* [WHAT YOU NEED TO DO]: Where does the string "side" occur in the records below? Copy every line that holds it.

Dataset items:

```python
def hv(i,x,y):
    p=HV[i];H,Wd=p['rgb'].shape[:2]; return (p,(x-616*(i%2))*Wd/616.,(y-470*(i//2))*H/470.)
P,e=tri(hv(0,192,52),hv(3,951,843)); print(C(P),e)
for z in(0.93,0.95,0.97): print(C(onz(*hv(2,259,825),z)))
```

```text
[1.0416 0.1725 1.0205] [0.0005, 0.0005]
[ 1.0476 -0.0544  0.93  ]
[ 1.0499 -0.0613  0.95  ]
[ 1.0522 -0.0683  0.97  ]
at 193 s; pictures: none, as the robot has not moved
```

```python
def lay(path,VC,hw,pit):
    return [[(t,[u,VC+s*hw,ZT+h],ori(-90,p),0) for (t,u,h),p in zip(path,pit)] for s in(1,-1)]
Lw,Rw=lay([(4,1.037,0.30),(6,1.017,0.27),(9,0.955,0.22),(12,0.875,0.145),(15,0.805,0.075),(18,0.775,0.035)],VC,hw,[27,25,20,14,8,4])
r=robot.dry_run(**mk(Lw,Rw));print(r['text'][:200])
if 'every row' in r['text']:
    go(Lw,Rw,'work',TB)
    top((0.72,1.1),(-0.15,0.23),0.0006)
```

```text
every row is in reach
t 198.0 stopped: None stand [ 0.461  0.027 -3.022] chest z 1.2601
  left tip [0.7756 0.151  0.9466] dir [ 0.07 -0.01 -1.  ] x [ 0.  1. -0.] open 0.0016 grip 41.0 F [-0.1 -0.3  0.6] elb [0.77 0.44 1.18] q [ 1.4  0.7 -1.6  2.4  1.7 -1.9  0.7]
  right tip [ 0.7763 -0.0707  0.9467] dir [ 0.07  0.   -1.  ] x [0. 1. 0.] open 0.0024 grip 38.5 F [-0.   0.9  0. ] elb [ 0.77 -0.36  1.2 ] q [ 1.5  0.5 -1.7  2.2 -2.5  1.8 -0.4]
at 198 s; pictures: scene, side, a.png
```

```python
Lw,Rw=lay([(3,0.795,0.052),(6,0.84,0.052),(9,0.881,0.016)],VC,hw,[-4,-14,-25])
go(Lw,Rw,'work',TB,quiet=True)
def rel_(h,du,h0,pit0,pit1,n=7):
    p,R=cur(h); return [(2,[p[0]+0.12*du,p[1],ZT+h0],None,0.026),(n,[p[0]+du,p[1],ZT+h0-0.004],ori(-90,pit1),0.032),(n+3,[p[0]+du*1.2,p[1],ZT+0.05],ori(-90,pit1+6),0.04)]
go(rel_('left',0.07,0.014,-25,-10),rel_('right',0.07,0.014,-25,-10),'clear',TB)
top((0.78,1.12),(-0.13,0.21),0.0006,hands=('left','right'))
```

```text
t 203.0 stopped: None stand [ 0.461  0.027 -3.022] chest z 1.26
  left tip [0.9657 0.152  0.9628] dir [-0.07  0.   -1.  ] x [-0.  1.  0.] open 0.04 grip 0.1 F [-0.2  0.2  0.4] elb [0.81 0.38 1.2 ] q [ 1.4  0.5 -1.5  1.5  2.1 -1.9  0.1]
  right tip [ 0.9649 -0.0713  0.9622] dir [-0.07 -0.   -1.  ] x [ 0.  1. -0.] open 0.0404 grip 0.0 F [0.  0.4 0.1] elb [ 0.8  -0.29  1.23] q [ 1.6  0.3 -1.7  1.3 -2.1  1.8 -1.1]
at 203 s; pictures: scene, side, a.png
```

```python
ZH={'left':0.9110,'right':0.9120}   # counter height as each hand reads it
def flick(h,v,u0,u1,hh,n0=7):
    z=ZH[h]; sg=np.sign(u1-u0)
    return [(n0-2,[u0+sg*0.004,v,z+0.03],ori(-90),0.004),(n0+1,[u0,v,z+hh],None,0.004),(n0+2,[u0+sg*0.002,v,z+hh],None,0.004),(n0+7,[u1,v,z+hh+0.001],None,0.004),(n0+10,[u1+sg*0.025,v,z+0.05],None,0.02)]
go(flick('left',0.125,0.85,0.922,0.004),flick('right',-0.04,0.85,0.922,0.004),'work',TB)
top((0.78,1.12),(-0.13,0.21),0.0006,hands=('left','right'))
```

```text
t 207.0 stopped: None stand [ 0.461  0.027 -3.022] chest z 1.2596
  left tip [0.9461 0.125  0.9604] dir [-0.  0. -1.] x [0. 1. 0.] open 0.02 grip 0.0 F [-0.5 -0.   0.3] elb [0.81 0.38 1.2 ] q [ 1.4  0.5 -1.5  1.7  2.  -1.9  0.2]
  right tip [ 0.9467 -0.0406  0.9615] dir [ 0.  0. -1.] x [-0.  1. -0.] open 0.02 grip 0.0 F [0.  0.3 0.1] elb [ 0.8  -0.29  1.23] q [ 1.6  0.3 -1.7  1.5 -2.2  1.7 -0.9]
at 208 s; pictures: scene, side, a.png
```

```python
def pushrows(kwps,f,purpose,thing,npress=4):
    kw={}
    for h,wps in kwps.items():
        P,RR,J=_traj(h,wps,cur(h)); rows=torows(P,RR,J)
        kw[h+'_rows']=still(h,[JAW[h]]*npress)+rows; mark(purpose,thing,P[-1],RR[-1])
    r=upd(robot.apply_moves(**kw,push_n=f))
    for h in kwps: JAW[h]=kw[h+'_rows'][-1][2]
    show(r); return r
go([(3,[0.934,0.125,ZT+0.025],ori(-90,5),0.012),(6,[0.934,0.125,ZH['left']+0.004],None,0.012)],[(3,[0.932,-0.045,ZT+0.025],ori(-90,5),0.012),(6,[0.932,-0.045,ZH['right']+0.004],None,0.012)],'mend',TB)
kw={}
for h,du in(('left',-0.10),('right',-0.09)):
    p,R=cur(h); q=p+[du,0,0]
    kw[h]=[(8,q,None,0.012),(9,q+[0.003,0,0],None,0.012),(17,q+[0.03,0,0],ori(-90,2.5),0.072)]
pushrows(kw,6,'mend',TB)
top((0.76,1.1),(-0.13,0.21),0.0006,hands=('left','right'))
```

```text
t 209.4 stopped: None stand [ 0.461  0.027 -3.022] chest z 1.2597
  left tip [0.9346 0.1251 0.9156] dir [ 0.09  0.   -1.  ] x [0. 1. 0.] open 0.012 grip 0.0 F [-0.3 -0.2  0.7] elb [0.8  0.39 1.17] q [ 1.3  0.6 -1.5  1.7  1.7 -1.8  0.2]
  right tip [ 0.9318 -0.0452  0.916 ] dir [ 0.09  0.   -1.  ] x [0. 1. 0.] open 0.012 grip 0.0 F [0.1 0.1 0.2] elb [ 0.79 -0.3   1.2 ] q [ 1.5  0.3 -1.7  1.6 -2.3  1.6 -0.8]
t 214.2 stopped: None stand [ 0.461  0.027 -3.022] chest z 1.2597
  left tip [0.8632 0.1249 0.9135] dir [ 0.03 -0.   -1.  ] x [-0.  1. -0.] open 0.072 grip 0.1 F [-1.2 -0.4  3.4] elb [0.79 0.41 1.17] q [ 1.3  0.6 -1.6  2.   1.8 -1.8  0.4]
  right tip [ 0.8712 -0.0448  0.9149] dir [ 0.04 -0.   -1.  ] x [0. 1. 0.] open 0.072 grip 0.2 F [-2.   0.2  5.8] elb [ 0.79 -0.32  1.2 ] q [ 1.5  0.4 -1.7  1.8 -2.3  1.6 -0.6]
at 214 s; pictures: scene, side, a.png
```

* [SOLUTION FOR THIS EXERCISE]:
at 198 s; pictures: scene, side, a.png
at 203 s; pictures: scene, side, a.png
at 208 s; pictures: scene, side, a.png
at 214 s; pictures: scene, side, a.png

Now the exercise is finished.